It is funny the way life works. Just when you think you are going to lose your mind, something really cool and expected happens. Yesterday I took a leap of faith (in a real moment of desperation) and I ended up going viral. Well, sort of. It is as much publicity as this gal has seen in a long time and it really lifted my spirits. So much so that I took another leap of faith today and finally starting this soul adventure blog. The one I have tried to start forever.

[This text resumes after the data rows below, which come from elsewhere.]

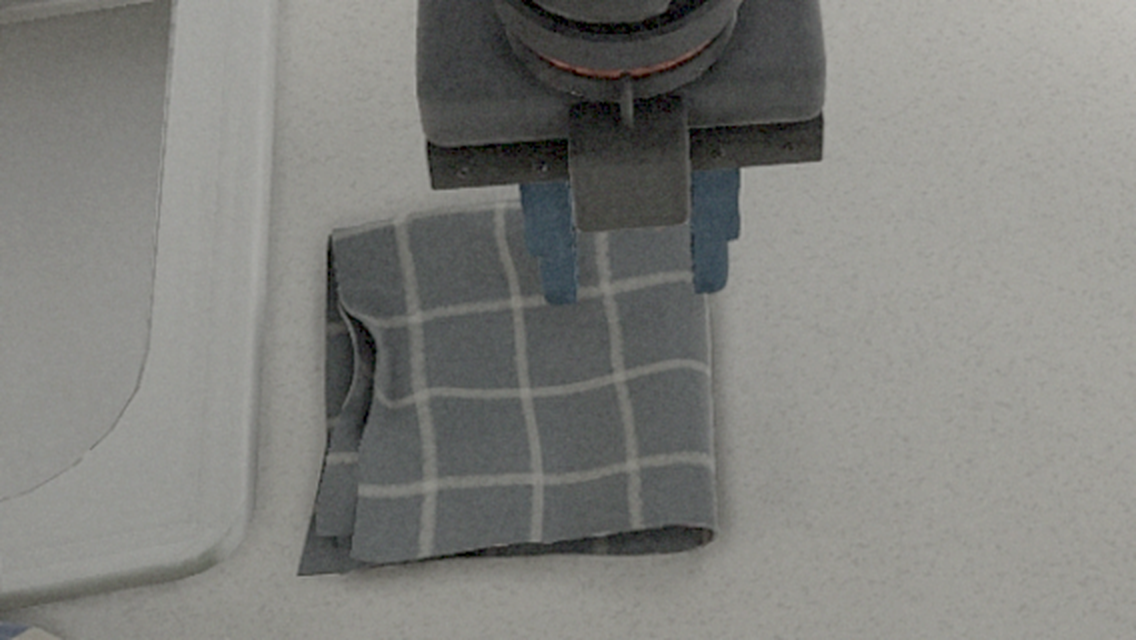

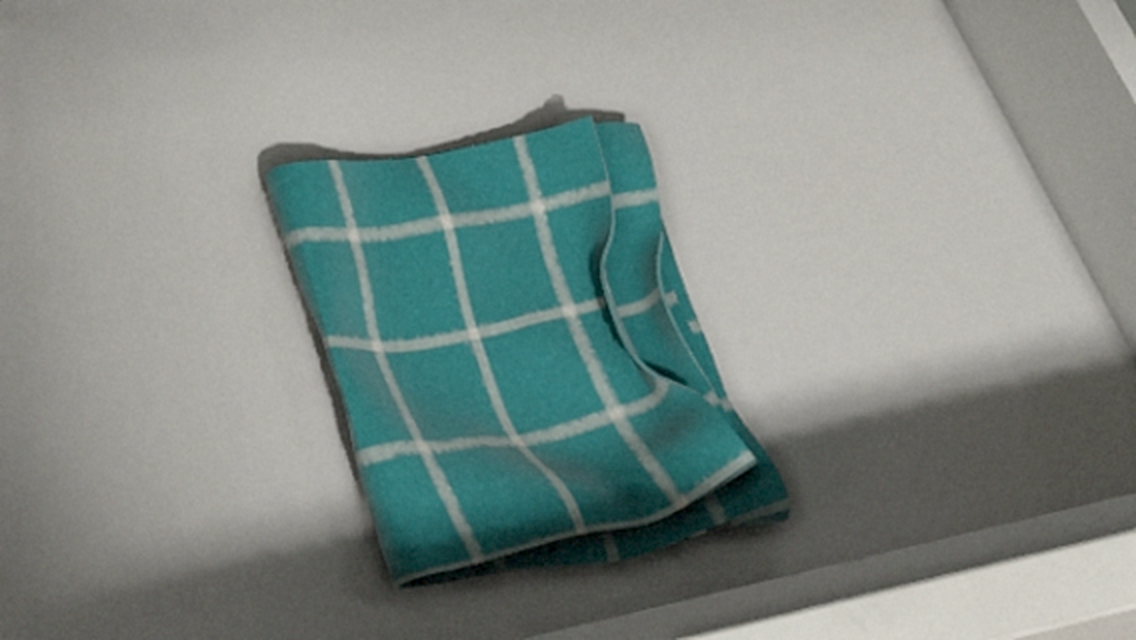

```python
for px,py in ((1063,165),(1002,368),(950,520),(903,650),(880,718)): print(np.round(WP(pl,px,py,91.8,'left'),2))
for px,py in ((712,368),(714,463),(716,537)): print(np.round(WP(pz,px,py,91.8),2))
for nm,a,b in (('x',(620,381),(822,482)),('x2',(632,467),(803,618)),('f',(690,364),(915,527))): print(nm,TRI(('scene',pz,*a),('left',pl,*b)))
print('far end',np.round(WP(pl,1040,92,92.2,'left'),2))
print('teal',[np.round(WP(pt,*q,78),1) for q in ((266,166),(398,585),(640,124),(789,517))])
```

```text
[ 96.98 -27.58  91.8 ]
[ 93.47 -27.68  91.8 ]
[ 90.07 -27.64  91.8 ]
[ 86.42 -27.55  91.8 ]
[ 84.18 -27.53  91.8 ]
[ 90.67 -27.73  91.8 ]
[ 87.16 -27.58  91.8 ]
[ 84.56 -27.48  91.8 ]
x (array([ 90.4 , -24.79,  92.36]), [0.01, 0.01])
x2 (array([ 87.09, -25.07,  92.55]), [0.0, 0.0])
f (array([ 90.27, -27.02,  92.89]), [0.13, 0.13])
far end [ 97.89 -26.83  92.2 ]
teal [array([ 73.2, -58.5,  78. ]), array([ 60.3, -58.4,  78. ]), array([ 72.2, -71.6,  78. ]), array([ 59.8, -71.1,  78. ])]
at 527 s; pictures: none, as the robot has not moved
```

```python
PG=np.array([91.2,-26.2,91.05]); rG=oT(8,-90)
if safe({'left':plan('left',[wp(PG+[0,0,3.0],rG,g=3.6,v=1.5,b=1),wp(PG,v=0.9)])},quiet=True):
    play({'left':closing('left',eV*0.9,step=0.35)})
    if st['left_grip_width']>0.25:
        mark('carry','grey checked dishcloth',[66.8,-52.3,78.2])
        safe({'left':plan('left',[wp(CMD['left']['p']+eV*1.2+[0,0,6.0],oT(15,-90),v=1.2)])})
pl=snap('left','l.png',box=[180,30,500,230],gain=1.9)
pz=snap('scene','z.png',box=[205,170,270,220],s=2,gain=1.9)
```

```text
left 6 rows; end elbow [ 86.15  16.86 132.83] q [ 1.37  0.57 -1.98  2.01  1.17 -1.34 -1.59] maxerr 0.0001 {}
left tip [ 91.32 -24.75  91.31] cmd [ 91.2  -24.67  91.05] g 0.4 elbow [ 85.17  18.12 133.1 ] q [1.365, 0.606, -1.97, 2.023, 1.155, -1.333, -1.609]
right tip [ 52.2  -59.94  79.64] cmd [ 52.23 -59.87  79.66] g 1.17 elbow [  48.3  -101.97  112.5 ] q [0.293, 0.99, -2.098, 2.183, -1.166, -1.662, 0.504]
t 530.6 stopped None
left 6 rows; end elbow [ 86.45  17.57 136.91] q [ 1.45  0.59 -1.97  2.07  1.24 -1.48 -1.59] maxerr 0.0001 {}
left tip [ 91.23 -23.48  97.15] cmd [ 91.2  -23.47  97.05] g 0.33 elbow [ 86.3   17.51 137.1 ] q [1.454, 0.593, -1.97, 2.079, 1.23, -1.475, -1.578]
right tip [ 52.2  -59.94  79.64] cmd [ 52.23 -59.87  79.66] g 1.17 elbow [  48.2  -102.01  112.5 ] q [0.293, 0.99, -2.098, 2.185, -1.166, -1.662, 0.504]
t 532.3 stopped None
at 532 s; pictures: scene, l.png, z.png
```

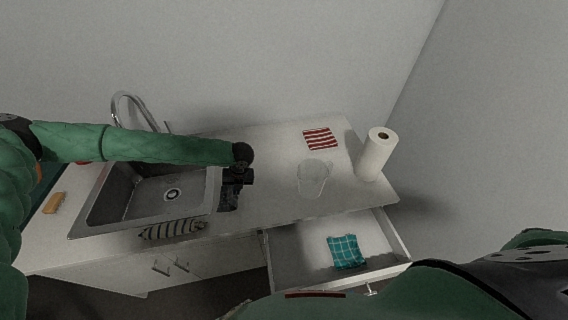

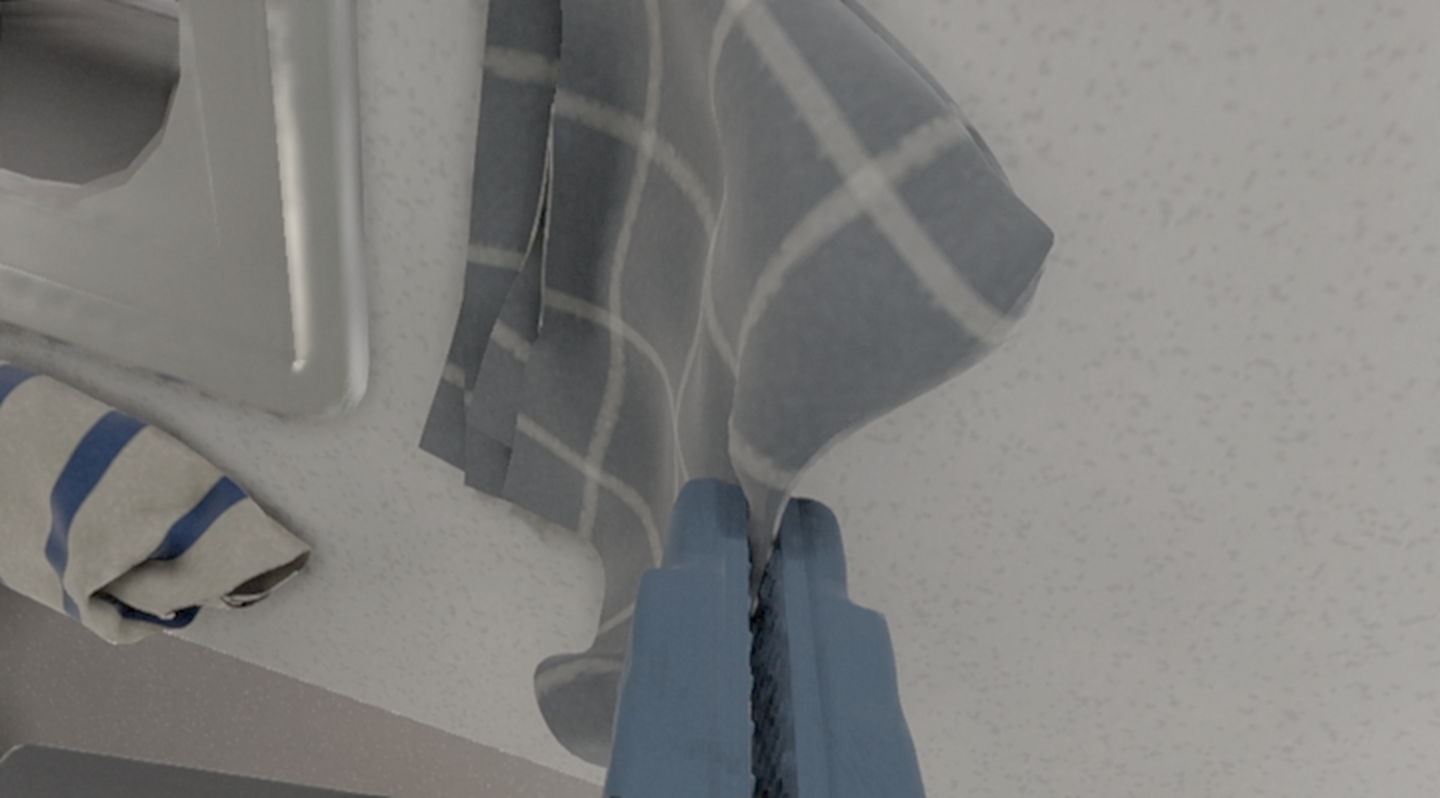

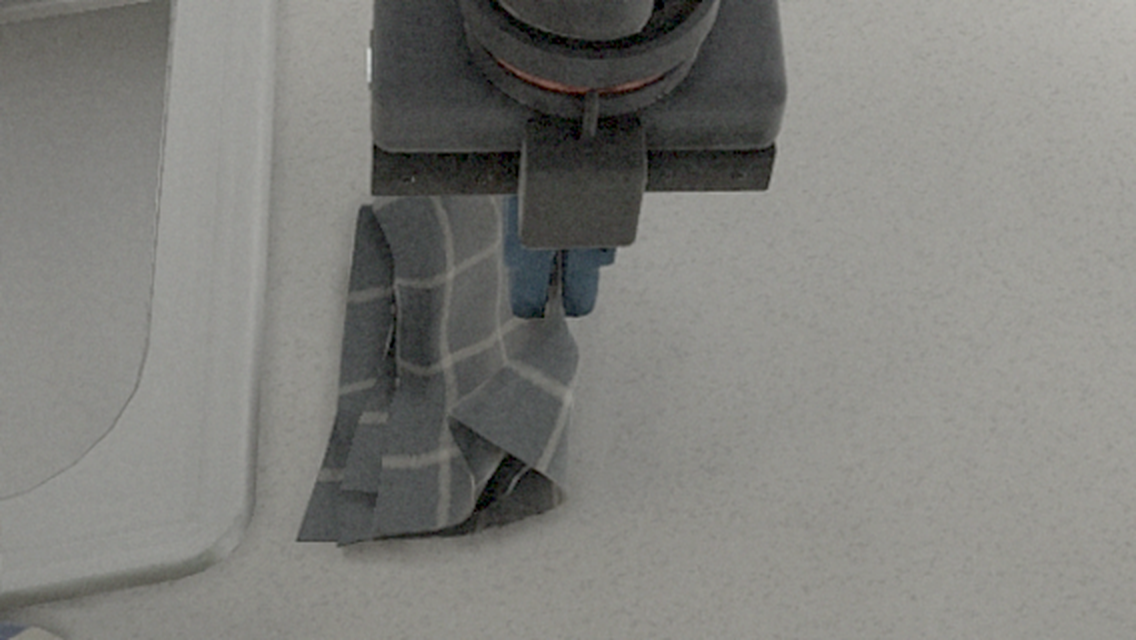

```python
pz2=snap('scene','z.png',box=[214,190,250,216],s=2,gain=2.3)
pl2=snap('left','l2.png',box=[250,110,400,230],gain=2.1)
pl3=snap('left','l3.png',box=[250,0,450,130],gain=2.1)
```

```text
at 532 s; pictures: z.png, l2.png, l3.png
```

Back to yesterday and how this all began…or at least really began. I have been planting the seeds for a really long time. But yesterday was just the kick in the pants I needed. All week my kids have been torturing me for leaving on a very short four day vacation with their dad to San Francisco last weekend. Now mind you they were loved and spoiled all weekend by their three grandparents. I had the time of my life and came back energized by the city and ready to really take my writing and other creative projects up a notch. Somehow the little people knew something had happened without them. Something magical and selfish (god forbid). These little people came into my life a little over five years ago and rocked my world. They have been both one of the greatest gifts and most challenging assignments of my life. I wouldn’t trade being a mom for the world, but some days (or weeks) it can really kill a girl’s creative mojo. One of the blogs I follow, The Joyful Mother, posted the wonderful SARK essay on “How to Love a Child.” I have always loved this and I subscribe to the overall playfulness of it. But I was grumpy. Instead of being moved by it as I usually am, I was inspired to write my own version for my children. Or perhaps I just wanted to vent and try my best to love myself and other moms for all the often thankless and love inspired work we do. Regardless, when my son was at school and my daughter was napping, I sat down and wrote without fear or hesitation:
When I was done writing I posted it on my own Facebook page because I thought my friends might get a kick out of it. Then a little voice told me to go the step further and share it on The Joyful Mother. It got a great response and went semi-viral! It felt wonderful. It re-energized me. Since I have been focusing on my new soul creating adventure, I have been trying my best to carve out little spaces in my life…purging all of the unnecessary….so that I have time to explore, write and create a new. This moment gave me just the boost I needed to know that I am ready for this journey…even if my kids are not. Ready or not, here I come.